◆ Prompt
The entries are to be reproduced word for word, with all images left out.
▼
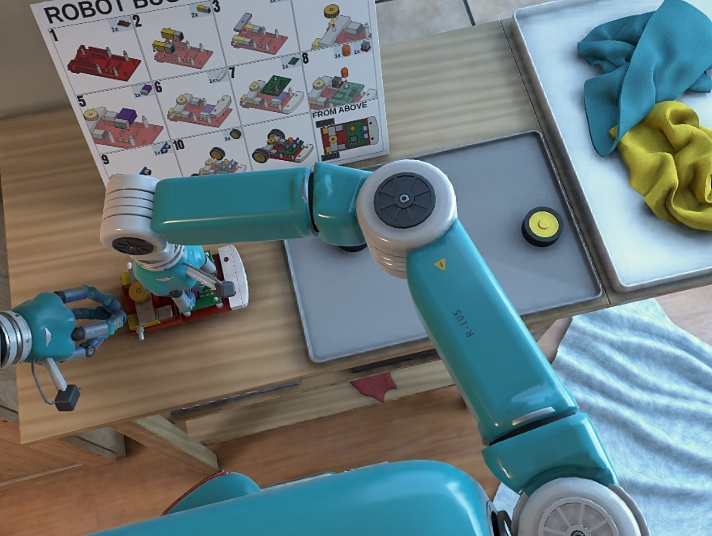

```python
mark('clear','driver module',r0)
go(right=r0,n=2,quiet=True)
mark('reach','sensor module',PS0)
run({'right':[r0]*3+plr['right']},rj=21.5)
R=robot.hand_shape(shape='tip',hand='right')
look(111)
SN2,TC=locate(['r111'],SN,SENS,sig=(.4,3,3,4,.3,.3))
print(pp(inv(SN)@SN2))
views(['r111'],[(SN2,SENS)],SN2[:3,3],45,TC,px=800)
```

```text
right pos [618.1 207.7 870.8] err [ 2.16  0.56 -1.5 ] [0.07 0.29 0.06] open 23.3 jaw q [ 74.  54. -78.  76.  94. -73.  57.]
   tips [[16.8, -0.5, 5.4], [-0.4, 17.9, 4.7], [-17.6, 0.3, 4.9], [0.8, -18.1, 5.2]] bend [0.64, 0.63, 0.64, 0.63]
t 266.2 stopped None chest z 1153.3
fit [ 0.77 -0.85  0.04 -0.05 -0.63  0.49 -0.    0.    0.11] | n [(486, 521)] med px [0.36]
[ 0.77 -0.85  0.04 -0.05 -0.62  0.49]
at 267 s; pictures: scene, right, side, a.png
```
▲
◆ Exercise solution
```python
mark('clear','driver module',r0)
go(right=r0,n=2,quiet=True)
mark('reach','sensor module',PS0)
run({'right':[r0]*3+plr['right']},rj=21.5)
R=robot.hand_shape(shape='tip',hand='right')
look(111)
SN2,TC=locate(['r111'],SN,SENS,sig=(.4,3,3,4,.3,.3))
print(pp(inv(SN)@SN2))
views(['r111'],[(SN2,SENS)],SN2[:3,3],45,TC,px=800)
```

```text
right pos [618.1 207.7 870.8] err [ 2.16  0.56 -1.5 ] [0.07 0.29 0.06] open 23.3 jaw q [ 74.  54. -78.  76.  94. -73.  57.]
   tips [[16.8, -0.5, 5.4], [-0.4, 17.9, 4.7], [-17.6, 0.3, 4.9], [0.8, -18.1, 5.2]] bend [0.64, 0.63, 0.64, 0.63]
t 266.2 stopped None chest z 1153.3
fit [ 0.77 -0.85  0.04 -0.05 -0.63  0.49 -0.    0.    0.11] | n [(486, 521)] med px [0.36]
[ 0.77 -0.85  0.04 -0.05 -0.62  0.49]
at 267 s; pictures: scene, right, side, a.png
```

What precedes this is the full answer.